Por Arturo Pérez-Reverte |
Llegué a Tiro en autobús, y me bajé mochila al hombro en
el puerto, del que recuerdo los viejos muros y las barcas de pescadores junto
al mar azul, bajo un cielo luminoso y cegador.
Al rato empecé a tener problemas. Hacía mucho que allí no se
veían tipos con apariencia occidental, y los Mirage israelíes bombardeaban casi
a diario los campos de refugiados cercanos. Mi aspecto –joven en edad militar,
pelo corto– despertó sospechas, y al poco rato tuve a dos individuos tocados
con kufiya y con muy mala catadura siguiéndome por las callejas medievales de
la ciudad vieja. Y cuando, al pararme a beber un refresco, oí a un muchacho
decirle a otro «Yahud» –judío– mientras me miraba de reojo, comprendí que
aquello no iba a terminar bien.
Había cerca del puerto un cuartelillo de policía, y me metí
dentro. El jefe, un grasiento bigotudo, miró con indiferencia mi pasaporte,
encogió los hombros y dijo que el próximo autobús hacia Sidón y Beirut salía a
media tarde, y que me aconsejaba subir en él, si es que para entonces aún podía
hacerlo. Que nada iba a hacer por mí. Después me ofreció un cigarrillo y señaló
la puerta. Volví a la calle, y a los pocos pasos vi que los dos fulanos seguían
detrás. Me detuve en un puesto callejero a comprar un cuchillo, más que nada
por chulería, para que me vieran hacerlo, pues ni siquiera estaba afilado
–todavía lo conservo, y sigue sin estarlo–, y con él en la mochila seguí
camino, bastante acojonado, sin saber a dónde diablos ir. Y entonces vi la
iglesia.
Era de la misma piedra dorada que el resto de las
construcciones locales, con pórtico medieval y cruz en lo alto. Así que sin
pensarlo, por simple instinto de alguien perteneciente a una civilización donde
las iglesias fueron refugio, me acogí a sagrado. Quiero decir que me metí
dentro y me senté en un banco, reflexionando en cómo salir de aquel lío. Estaba
en eso cuando apareció una monja, que se sorprendió al verme, y a la que conté
mi situación. Entonces ella avisó al párroco, un sacerdote libanés anciano, de
pelo blanco y rostro amable. Se llamaba padre Isard, tenía una voz dulce y
hablaba un francés impecable que parecía sacado de un texto de Bossuet. Cuando
lo puse al corriente, censuró con mucho tacto mi imprudencia y luego salió a
explicar la cosa a los dos fulanos. Cuando volvió, me dijo que eran palestinos,
que en efecto me habían tomado por un espía israelí, y que mejor me quedaba con
él un rato mientras se aclaraban las cosas.

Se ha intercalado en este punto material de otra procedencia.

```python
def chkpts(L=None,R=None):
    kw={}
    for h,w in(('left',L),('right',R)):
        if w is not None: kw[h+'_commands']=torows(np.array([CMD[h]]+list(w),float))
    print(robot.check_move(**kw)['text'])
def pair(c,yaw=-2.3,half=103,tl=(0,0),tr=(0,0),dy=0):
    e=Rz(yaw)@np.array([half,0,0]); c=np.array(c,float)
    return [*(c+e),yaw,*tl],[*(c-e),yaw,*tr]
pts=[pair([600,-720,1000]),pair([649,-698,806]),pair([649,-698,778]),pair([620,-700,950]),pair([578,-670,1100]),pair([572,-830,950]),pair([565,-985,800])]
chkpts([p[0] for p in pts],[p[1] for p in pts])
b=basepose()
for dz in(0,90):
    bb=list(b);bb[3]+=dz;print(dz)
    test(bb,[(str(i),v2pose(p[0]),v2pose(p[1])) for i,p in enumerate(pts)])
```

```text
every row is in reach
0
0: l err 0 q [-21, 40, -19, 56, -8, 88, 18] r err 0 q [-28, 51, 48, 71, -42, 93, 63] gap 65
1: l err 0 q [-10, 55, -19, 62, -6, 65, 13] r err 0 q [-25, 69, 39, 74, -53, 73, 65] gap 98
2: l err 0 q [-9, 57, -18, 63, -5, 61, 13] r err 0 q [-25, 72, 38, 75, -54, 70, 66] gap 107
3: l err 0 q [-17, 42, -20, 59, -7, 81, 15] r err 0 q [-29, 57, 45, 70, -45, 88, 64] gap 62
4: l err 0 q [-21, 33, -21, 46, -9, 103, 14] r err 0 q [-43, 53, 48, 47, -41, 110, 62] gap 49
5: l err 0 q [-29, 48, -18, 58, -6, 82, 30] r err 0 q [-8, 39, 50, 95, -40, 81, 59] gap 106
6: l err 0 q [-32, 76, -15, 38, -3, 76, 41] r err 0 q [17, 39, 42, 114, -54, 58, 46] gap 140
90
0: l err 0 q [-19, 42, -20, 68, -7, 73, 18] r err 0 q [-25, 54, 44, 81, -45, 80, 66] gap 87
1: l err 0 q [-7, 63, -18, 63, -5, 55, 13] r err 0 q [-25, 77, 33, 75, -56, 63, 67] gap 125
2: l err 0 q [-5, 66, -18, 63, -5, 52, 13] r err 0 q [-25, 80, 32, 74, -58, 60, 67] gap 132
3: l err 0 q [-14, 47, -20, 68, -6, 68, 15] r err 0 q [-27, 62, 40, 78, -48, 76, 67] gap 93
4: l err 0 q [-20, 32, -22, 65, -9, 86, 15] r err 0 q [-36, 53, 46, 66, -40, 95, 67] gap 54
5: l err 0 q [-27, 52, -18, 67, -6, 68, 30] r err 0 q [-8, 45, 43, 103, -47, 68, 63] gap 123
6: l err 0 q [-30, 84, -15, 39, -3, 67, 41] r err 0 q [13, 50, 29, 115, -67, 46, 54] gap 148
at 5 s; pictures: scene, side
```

Siguieron cuatro horas inolvidables. El sacerdote me invitó
a comer –vivía en una dependencia de la misma iglesia– y me estuvo contando la
historia del lugar, de cuando la ciudad bizantina fue ocupada por los árabes y
luego conquistada por los cruzados, siendo una de las más importantes del reino
latino de Jerusalén. Tiro, me dijo, había caído en manos de los mamelucos en
1291, al mismo tiempo que San Juan de Acre, situada una treintena de kilómetros
al sur. Los caballeros templarios y hospitalarios se habían batido allí hasta
el fin, terminando así el siglo y medio de presencia cristiana de la primera
Cruzada. Y entonces –estábamos ya en el café–, como si recordara algo, el padre
Isard alzó un dedo, sonrió y dijo: «Acompáñeme».
Lo seguí por una escalera hasta una cripta pequeña,
circular, apenas iluminada por cuatro estrechas saeteras. Y allí, en el centro,
en una penumbra dorada y casi mágica, había un antiguo sarcófago: la estatua
yacente de un cruzado, desfigurada a martillazos hasta hacerla irreconocible,
reducida la cabeza a piedra machacada, pero en cuyo torso aún era posible
advertir la armadura, y también los brazos y los guanteletes que en otro tiempo
reposaron sobre el mango de una espada.
«Un caballero templario», dijo el padre Isard. Entonces,
sobrecogido, toqué lo que había sido un rostro mientras pensaba que el azar
tenía interesantes ángulos. Y ahora sé con certeza que fue ese mismo azar
–hecho de reglas perfectas– el que guió mis irresponsables pasos hasta allí
para que, cuarenta y cuatro años después, yo pudiera contarles a ustedes que
una vez vi a un templario durmiendo el sueño de los siglos entre la luz
polvorienta de una cripta medieval, en la ciudad de Tiro.